The cylinder block may have a deep skirt portion and the wall portion may be a cover that is fixed to the cylinder block to form a part of the upper wall portion of the engine body and permits the crank shaft projecting from the crank chamber to pass through. Additionally, a case oil path formed in the crank case among oil paths making up the engine body oil path may be connected to a block oil path formed in the cylinder block via a cover oil path formed in the cover.

In this arrangement, since the branching portion is formed in the cover that constitutes the upper wall portion of the engine body, maintenance of the hydraulic control valve is made easier. Additionally, when the hydraulic control valve is previously attached to the cover integrally, the hydraulic control valve and the cover can be prepared as a unit, and this facilitates assembly of the hydraulic control valve in the engine body.

In so far as used in this specification, the terms "front, back, left and right" indicate those of a ship body to which the outboard motor is mounted unless particularly indicated otherwise.
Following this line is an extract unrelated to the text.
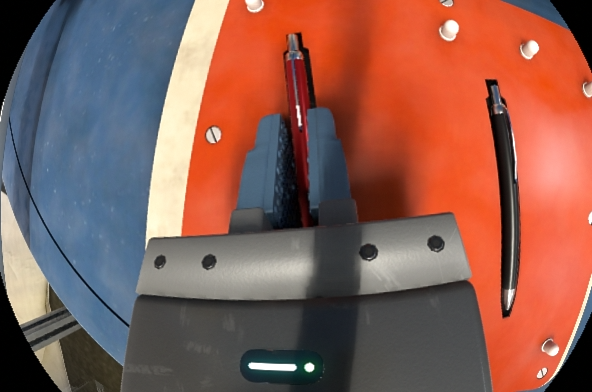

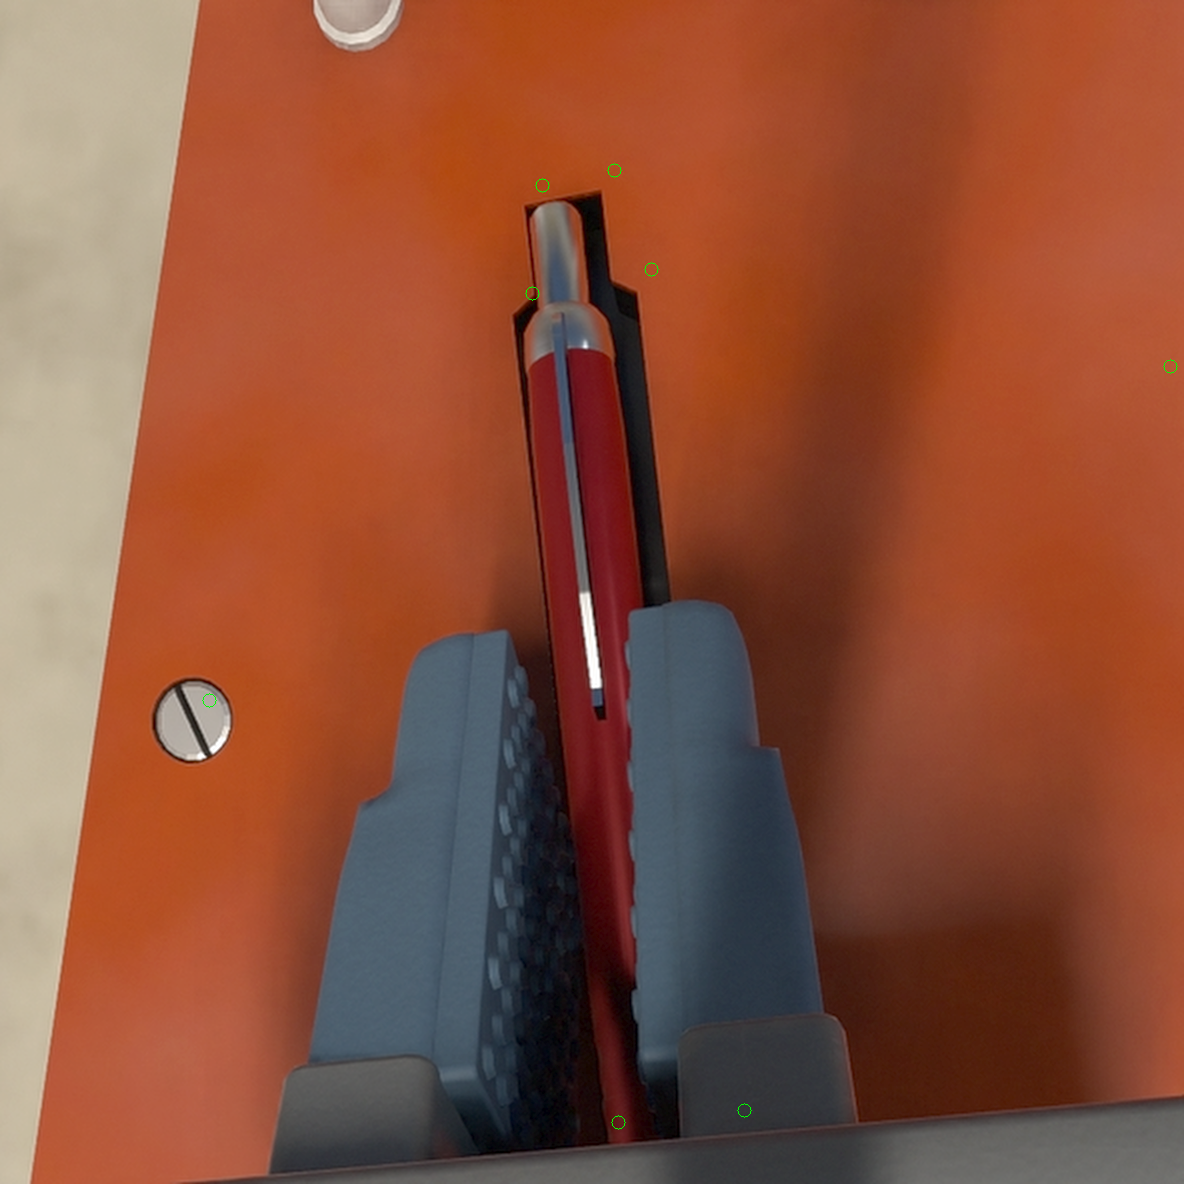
FIG. 1 is a general overall view of an outboard motor according to an embodiment of the invention;

FIG. 2 is a fragmentary cross-sectional view of the outboard motor of FIG. 1, taken along a vertical plane approximately including the rotation axis of a crank shaft and the center lines of cylinders in the left bank;

FIG. 3 is a fragmentary back view of cylinder heads, with a head cover being removed;

FIG. 4 is a diagram of an intake rocker arm, viewed from the arrow IV of FIG. 3;

FIG. 5 is a cross-sectional view taken along the V--V line of FIG. 4;

FIG. 6 is a bottom view of an oil pump;

FIG. 7 is a cross-sectional view taken along the VII--VII line of FIG. 6;

FIG. 8 is a front view of a crank case;

FIG. 9 is a top view of an upper seal cover; and

FIG. 10 is an explanatory diagram of oil paths of lubricant oil and hydraulic oil.

An embodiment of the invention will now be explained with reference to FIGS. 1 through 10.
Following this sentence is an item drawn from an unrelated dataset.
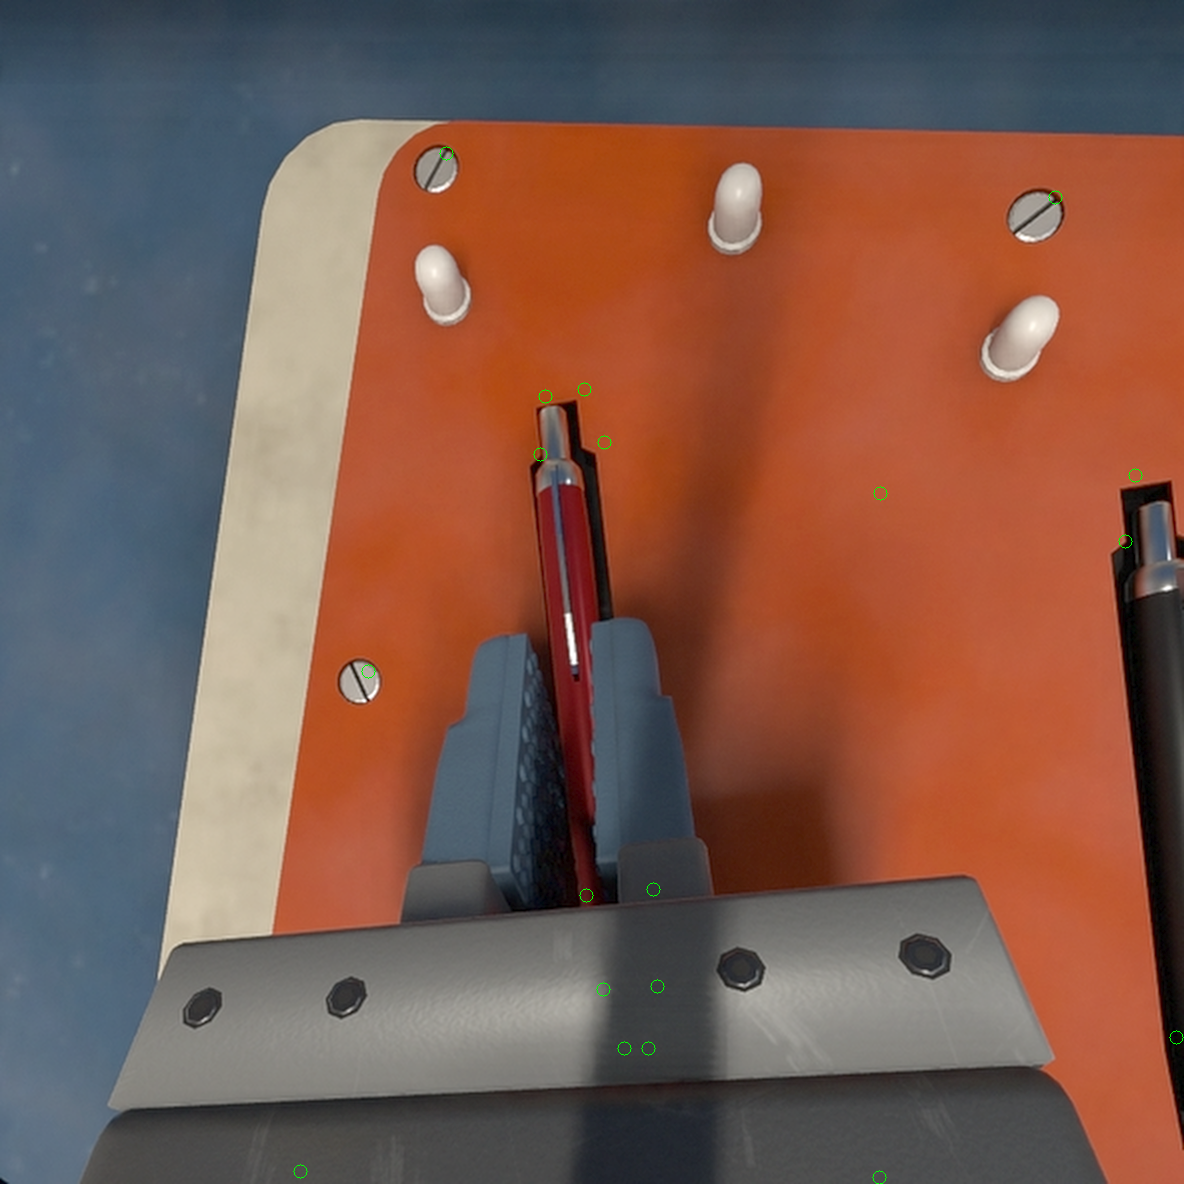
FIG. 1 is a general overall view of an outboard motor according to an embodiment of the invention. The outboard motor 1 includes an engine 2 having a crank shaft 24 (see FIG. 2) extending in the up-and-down directions. The engine body 3 of the engine 2, which will be explained later, is supported by a mount case 4, and coupled to the lower end of the mount case 4 are an oil pan 5 and an extension case 6 configured to accommodate the oil pan 5. An undercover 7 is connected to the top of the extension case 6, and an engine cover 8 is connected to the top end of the under cover 7 to cover the engine 2. Thus the undercover 7 and the engine cover 8 form an engine room for housing the engine body 3. A gear case 9 is connected to the bottom end of the extension case 6 to accommodate a forward/backward movement switching device 15.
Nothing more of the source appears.